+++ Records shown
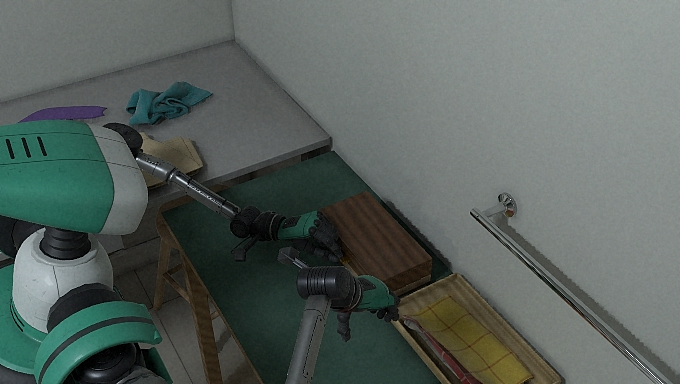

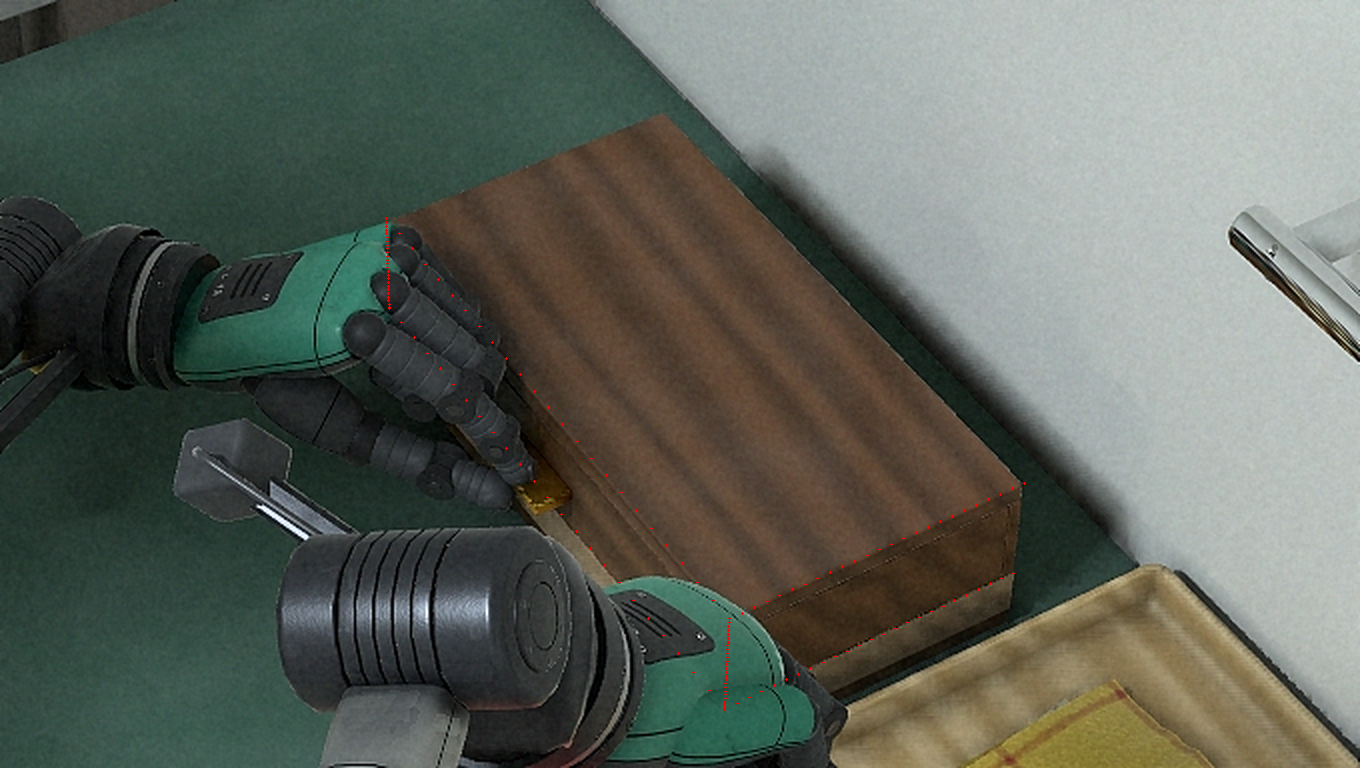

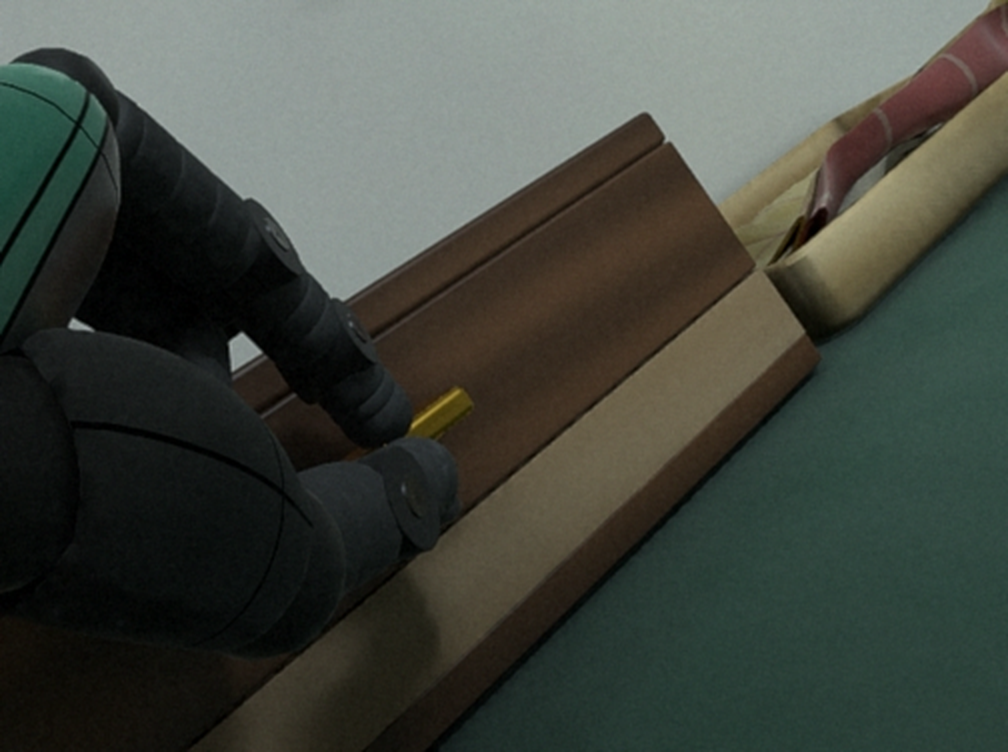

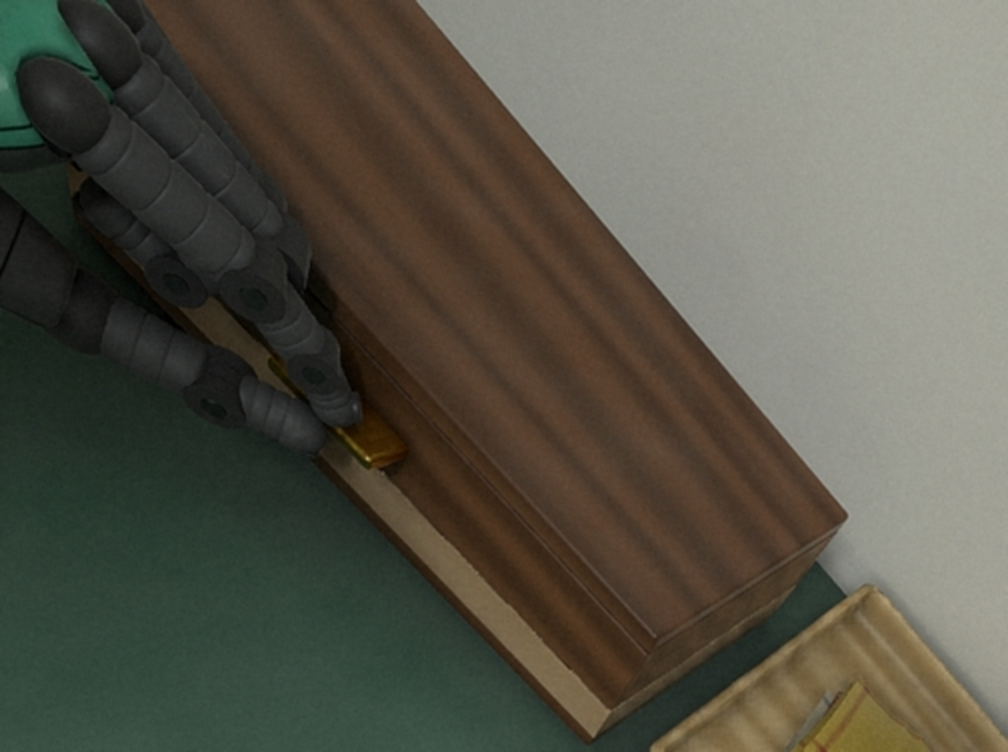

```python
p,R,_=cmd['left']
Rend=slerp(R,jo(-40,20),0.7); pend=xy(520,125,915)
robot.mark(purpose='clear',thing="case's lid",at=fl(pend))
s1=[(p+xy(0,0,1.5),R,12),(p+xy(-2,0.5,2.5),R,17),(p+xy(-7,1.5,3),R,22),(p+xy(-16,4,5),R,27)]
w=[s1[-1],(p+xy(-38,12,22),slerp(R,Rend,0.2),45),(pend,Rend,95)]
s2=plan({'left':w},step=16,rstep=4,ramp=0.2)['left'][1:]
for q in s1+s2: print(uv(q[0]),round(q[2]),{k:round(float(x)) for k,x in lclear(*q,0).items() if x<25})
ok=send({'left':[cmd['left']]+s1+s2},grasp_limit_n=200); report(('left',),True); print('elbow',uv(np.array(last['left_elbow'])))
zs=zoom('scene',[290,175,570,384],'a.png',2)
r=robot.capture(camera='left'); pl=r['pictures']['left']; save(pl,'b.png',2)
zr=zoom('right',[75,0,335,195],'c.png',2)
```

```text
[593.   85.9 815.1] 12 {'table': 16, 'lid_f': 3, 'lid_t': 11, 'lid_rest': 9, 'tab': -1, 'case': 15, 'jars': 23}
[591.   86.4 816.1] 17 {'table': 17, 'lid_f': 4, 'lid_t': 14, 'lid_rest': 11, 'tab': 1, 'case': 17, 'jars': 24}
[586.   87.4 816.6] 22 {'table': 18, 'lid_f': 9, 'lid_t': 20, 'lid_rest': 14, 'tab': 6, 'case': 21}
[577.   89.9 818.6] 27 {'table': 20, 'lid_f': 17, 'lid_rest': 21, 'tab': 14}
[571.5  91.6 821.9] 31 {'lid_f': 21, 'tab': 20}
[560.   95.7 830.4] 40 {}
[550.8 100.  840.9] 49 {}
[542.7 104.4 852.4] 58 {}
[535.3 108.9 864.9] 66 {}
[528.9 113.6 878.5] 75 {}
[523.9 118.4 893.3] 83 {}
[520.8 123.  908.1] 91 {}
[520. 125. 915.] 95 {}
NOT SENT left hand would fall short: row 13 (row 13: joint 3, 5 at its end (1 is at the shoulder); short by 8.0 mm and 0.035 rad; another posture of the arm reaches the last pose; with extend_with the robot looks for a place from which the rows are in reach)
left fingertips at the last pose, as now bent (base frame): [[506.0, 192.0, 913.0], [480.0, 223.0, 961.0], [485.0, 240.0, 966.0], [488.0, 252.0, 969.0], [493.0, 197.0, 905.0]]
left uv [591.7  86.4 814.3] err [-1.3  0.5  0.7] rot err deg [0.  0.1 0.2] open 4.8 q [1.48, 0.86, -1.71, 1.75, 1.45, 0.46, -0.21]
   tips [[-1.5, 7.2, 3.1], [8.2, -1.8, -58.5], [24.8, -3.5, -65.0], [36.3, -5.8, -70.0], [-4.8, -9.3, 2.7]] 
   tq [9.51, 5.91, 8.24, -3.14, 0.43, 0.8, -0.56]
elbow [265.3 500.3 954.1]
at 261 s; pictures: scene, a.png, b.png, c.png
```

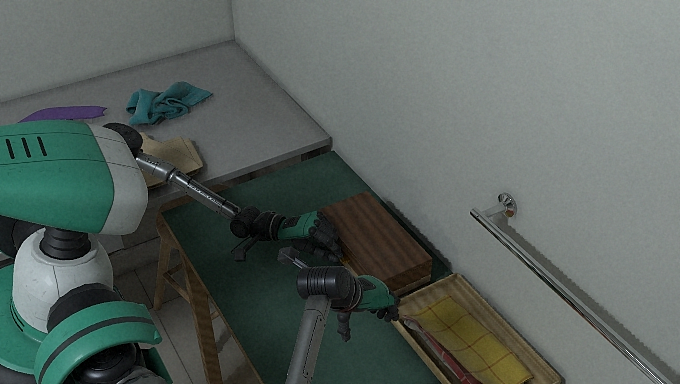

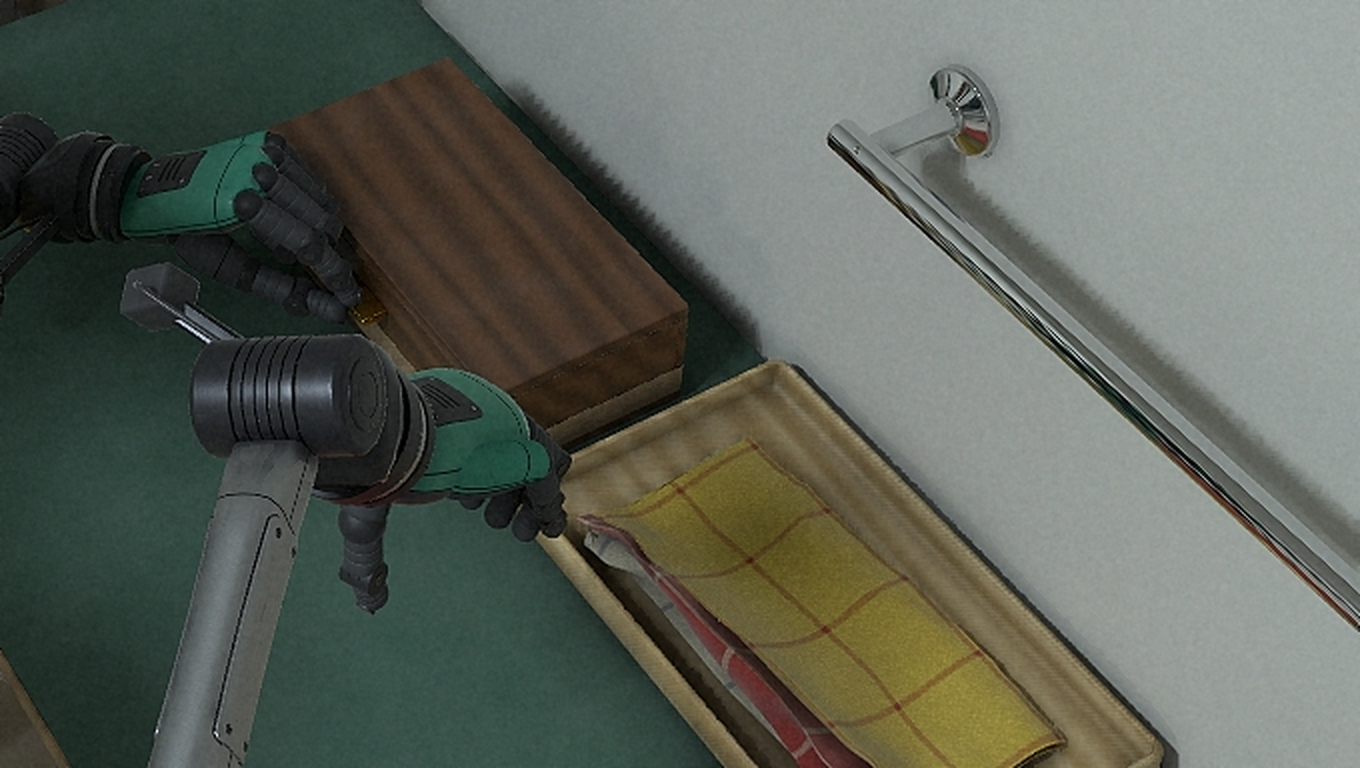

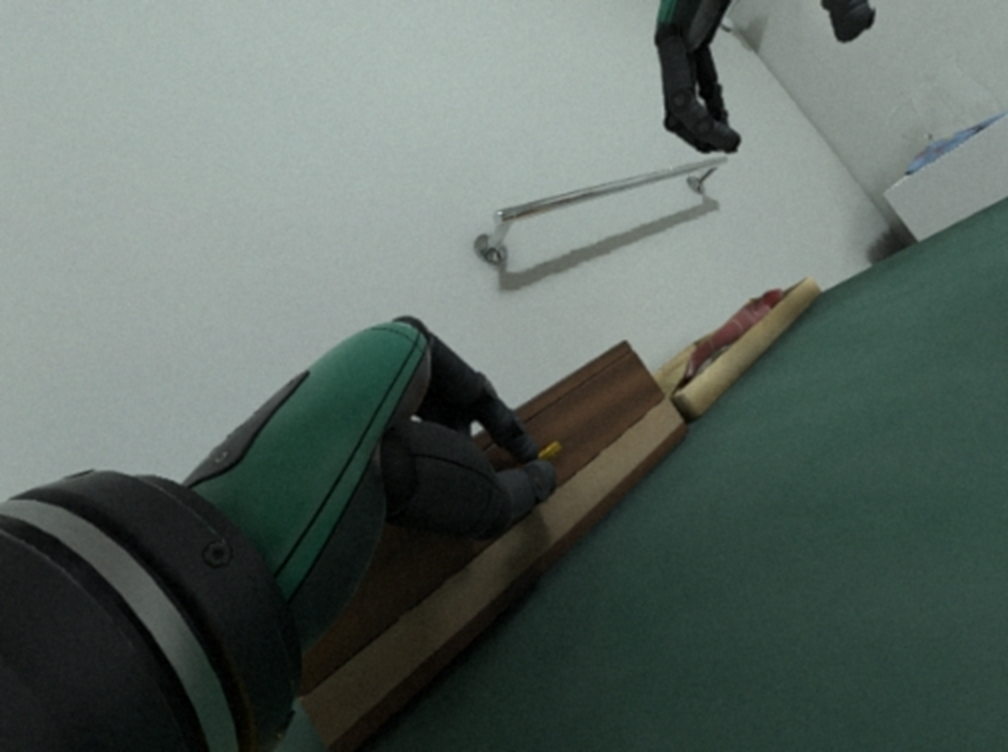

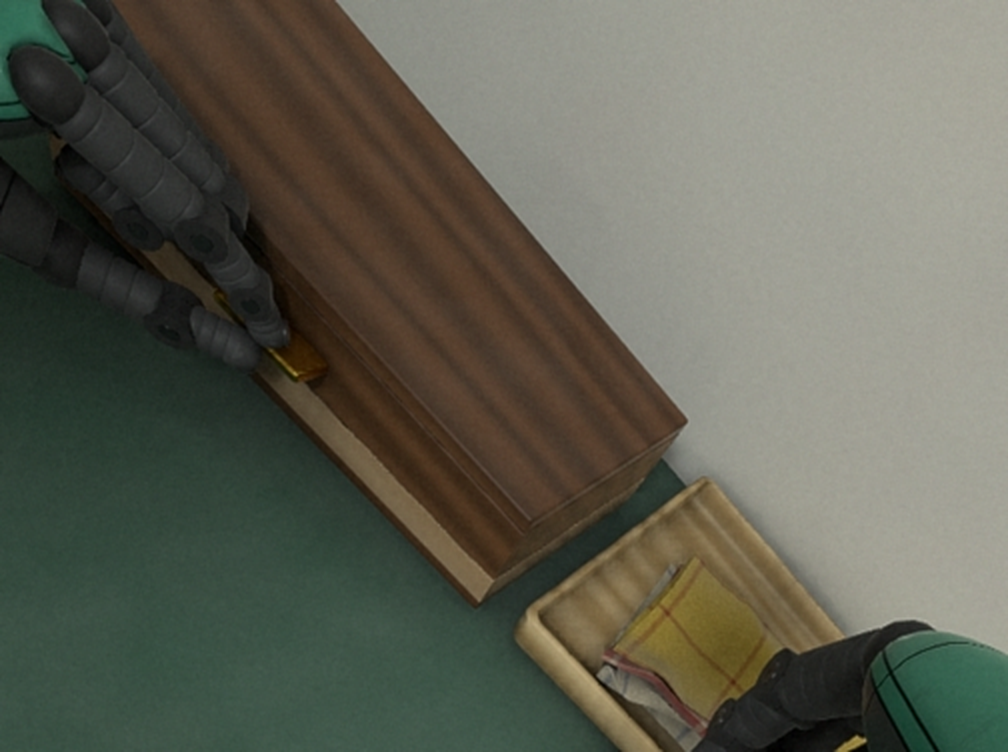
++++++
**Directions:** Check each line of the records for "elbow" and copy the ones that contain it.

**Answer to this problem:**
ok=send({'left':[cmd['left']]+s1+s2},grasp_limit_n=200); report(('left',),True); print('elbow',uv(np.array(last['left_elbow'])))
elbow [265.3 500.3 954.1]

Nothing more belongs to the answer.